Nelle notti in cui raggiungevo l’apice della sofferenza fisica il corpo condizionava i miei pensieri portandoli nell’angolo più oscuro della mente, sull’onda dei luoghi comuni che dipingono il cancro come l’inizio della fine. Non volevo morire, ma in quei momenti avevo paura che sarebbe accaduto. Nonostante la fede, pensare che tutto finisse così presto e in quel modo, urlando dal dolore, implorando e chiedendo a Dio perché un essere umano debba soffrire tanto non mi piaceva affatto. Che cosa avevo fatto? Ero stata così cattiva da meritarlo? Apparentemente era una punizione, ma con l’avanzare delle settimane ho realizzato che non era così. Ho analizzato la situazione mettendo aspetti negativi e positivi sul piatto della bilancia: i primi erano numerosi, ma i secondi valevano molto di più.

Non tutti i mali vengono per nuocere

Il tumore com’è toccato a me in realtà è un dono. Diciamo un’arma a doppio taglio. Una possibilità che la Vita mi ha dato per crescere e per amarla sempre di più, una sfida e un’occasione per conoscere me stessa. Certo, esistono mille altri modi per farlo, ma siamo padroni del nostro destino solo in parte, ci sono cose che non possiamo controllare, quindi prendo ciò che arriva e cerco di accoglierlo al meglio.

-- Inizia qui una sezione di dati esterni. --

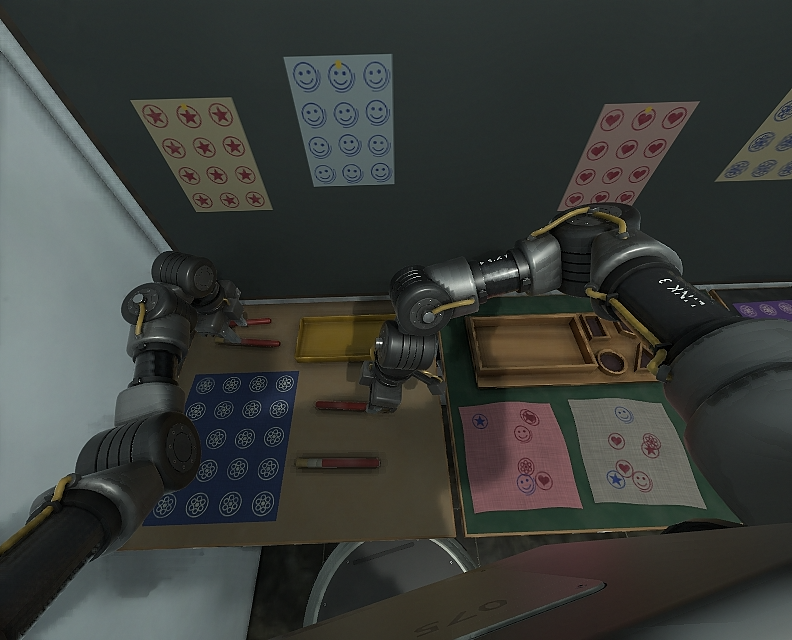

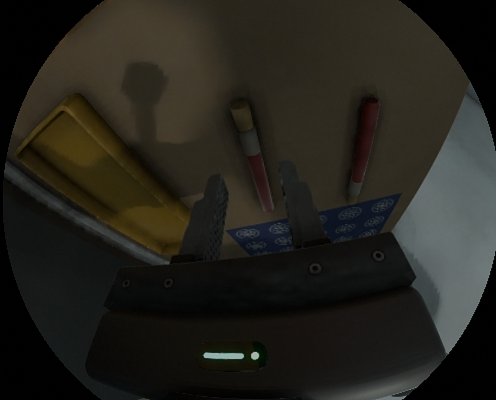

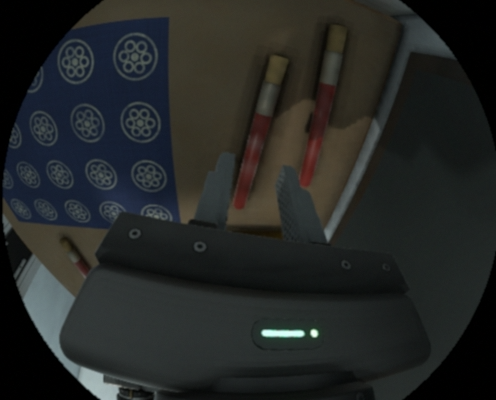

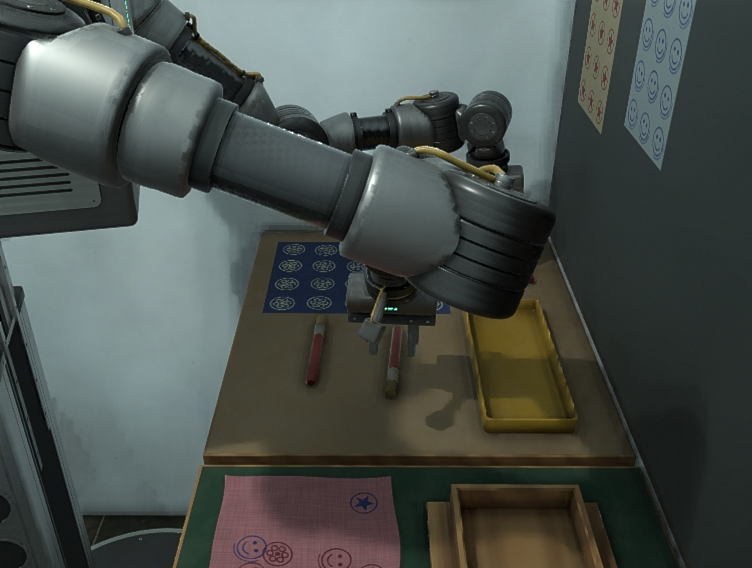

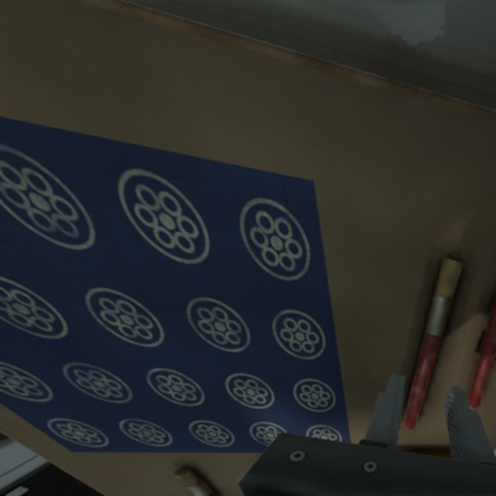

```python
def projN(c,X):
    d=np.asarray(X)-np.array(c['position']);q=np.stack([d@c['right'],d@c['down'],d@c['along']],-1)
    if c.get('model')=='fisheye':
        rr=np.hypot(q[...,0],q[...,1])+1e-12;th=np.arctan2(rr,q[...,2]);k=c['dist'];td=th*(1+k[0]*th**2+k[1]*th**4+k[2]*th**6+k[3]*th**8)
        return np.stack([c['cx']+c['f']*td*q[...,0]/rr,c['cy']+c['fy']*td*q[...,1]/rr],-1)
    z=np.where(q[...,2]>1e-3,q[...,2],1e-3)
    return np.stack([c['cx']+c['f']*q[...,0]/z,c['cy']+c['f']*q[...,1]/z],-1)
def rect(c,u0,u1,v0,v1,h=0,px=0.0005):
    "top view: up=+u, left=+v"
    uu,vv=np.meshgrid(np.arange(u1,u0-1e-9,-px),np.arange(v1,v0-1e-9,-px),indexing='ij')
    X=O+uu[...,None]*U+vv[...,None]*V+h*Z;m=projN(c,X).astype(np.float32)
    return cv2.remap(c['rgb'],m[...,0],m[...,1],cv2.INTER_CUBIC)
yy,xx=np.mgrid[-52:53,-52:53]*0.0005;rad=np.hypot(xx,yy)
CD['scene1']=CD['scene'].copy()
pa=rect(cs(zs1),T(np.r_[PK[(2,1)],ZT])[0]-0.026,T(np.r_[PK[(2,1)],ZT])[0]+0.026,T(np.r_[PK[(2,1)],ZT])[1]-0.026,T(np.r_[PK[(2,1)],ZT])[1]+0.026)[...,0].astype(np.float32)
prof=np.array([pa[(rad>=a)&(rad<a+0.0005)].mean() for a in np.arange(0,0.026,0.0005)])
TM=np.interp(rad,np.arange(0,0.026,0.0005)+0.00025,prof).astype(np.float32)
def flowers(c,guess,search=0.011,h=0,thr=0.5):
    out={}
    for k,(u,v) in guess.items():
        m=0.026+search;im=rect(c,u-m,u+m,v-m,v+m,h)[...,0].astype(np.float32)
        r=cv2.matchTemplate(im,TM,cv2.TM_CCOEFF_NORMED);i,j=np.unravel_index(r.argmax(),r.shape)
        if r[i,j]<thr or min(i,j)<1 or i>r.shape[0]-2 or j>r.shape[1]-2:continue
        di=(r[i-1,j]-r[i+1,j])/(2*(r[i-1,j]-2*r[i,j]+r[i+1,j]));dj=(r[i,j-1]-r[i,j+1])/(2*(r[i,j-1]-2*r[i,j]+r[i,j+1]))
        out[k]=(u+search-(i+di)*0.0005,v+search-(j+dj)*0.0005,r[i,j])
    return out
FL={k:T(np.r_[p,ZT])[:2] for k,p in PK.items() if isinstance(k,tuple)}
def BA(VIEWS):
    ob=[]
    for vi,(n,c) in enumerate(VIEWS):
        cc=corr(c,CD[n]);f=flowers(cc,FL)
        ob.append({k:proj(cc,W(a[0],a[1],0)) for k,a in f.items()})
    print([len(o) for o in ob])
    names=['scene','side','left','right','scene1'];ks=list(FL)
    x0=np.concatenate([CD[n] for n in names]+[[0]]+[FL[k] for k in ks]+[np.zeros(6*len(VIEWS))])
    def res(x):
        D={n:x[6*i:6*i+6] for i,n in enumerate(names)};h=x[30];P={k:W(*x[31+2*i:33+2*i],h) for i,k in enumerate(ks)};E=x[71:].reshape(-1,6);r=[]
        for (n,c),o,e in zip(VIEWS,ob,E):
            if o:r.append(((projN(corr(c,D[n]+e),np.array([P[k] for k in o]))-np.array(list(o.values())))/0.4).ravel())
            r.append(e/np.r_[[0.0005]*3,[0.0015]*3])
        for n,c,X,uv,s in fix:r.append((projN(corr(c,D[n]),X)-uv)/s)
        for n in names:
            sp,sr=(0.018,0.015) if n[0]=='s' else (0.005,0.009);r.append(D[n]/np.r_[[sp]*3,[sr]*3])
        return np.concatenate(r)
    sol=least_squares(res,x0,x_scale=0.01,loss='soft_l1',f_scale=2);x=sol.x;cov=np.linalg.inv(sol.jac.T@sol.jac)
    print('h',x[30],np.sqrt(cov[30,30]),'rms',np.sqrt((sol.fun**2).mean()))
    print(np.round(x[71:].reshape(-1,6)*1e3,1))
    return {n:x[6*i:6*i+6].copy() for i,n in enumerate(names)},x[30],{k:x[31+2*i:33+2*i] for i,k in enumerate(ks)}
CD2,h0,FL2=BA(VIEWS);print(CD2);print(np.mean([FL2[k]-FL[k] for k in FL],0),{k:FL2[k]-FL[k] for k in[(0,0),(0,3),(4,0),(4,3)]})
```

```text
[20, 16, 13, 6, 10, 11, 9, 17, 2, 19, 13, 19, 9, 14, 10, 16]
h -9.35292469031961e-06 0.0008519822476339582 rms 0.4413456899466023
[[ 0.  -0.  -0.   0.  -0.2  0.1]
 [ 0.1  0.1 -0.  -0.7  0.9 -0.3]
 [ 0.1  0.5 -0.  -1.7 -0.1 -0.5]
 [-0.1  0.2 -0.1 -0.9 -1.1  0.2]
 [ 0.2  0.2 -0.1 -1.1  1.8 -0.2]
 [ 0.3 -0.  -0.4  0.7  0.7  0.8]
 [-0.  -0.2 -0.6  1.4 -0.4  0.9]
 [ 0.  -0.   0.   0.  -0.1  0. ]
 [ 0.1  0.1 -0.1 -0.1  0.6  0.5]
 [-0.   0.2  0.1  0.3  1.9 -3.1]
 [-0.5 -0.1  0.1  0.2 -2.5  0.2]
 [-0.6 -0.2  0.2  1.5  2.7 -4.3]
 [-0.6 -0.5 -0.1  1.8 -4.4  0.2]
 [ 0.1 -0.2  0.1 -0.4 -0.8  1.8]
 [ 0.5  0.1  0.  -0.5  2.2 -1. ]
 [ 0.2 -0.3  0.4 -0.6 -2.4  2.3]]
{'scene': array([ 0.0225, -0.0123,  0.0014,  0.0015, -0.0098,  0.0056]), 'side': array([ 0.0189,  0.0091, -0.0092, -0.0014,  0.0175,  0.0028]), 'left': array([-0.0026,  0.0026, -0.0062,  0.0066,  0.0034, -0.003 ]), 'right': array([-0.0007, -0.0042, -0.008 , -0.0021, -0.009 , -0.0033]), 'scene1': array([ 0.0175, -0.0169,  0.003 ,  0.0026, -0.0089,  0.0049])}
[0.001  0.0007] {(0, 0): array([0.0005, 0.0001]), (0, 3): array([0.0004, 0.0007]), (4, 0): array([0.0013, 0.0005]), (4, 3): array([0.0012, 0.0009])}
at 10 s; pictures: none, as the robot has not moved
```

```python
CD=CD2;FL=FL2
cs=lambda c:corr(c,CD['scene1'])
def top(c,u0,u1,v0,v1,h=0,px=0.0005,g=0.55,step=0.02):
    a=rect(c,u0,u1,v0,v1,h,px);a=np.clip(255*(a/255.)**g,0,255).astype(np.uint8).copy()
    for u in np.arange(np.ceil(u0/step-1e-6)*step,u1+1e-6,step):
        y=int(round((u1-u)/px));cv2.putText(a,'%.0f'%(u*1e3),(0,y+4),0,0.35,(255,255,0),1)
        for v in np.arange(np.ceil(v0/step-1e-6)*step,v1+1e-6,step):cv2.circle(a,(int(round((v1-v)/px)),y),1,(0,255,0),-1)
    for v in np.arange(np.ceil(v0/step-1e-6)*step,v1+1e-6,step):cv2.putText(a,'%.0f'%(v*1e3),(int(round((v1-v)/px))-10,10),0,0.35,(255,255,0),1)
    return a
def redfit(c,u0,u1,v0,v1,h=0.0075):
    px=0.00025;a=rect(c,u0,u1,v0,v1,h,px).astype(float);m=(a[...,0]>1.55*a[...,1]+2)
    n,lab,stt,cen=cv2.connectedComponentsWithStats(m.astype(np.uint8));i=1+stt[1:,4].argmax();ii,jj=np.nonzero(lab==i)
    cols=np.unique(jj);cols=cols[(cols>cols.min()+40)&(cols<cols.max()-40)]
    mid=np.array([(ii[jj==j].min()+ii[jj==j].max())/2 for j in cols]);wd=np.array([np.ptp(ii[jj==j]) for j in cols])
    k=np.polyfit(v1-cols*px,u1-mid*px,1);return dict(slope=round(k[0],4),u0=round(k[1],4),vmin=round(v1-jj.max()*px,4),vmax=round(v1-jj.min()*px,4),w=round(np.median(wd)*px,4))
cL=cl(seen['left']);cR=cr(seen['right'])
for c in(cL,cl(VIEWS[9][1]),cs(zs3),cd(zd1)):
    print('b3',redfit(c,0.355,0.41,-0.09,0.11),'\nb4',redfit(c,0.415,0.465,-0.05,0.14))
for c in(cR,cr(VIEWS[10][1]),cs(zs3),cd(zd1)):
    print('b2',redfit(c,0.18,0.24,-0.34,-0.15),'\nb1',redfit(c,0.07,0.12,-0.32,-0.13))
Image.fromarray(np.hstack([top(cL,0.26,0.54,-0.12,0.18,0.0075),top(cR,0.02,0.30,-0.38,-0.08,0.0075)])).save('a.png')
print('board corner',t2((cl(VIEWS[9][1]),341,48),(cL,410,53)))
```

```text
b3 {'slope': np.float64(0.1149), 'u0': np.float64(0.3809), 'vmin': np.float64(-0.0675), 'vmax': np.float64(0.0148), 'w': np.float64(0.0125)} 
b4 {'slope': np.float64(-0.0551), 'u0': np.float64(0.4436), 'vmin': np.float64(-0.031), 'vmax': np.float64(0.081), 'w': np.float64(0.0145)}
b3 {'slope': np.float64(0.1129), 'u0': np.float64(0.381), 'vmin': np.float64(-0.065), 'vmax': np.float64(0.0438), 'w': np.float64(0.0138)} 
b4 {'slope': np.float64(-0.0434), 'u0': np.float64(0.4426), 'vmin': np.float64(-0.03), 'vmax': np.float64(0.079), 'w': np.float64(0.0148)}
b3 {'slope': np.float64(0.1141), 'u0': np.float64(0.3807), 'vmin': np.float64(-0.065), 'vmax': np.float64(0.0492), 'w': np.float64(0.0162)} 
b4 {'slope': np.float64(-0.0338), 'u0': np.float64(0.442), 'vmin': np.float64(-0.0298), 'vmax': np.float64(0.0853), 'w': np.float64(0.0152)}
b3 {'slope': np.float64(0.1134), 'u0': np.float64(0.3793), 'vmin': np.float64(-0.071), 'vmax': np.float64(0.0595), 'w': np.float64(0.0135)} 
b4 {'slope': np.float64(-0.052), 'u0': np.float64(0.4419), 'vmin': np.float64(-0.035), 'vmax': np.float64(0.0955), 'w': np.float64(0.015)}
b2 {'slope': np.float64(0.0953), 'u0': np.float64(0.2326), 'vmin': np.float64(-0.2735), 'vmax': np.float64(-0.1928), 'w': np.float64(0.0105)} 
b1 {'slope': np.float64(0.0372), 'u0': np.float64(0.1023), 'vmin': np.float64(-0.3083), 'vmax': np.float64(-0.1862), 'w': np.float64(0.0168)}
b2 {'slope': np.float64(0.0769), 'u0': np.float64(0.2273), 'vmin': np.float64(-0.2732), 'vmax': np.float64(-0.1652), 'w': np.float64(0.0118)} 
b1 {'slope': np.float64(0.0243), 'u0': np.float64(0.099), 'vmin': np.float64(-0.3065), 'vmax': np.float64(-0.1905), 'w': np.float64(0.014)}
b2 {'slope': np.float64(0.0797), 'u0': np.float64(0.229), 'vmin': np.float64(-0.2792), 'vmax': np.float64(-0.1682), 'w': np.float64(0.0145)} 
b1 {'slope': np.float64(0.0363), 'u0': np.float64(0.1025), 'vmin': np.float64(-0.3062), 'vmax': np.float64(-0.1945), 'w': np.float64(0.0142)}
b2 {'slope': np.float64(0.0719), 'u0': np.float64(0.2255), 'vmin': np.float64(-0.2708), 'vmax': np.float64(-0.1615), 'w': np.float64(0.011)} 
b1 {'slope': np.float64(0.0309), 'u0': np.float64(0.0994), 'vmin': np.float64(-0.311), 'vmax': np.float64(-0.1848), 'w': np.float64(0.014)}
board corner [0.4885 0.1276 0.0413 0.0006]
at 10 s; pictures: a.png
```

Quell’inspiegabile senso di colpa per avercela fatta rispetto ad altre persone

Nell’ultimo anno ho perso molti cari in modo tragico, i sensi di colpa per essere ancora viva, dunque più fortunata di loro, non sono mancati e reagire è stato psicologicamente mille volte più duro che affrontare la patologia. E’ difficile accettare piani che non si è in grado di comprendere, ma la Vita mi ha dato una seconda possibilità che non ho il diritto né la volontà di sprecare.

La telefonata che mi ha cambiato la vita

Sono fiera di me, con la malattia ho acquisito molta consapevolezza e la gratitudine per essere guarita riempie ogni mio istante. Ho atteso con ansia la chiamata dall’ospedale che è arrivata il 19 gennaio 2016: è stato il giorno più bello della mia esistenza. Era martedì e non so descrivere cos’ho provato. Ho pianto, tanto, di gioia.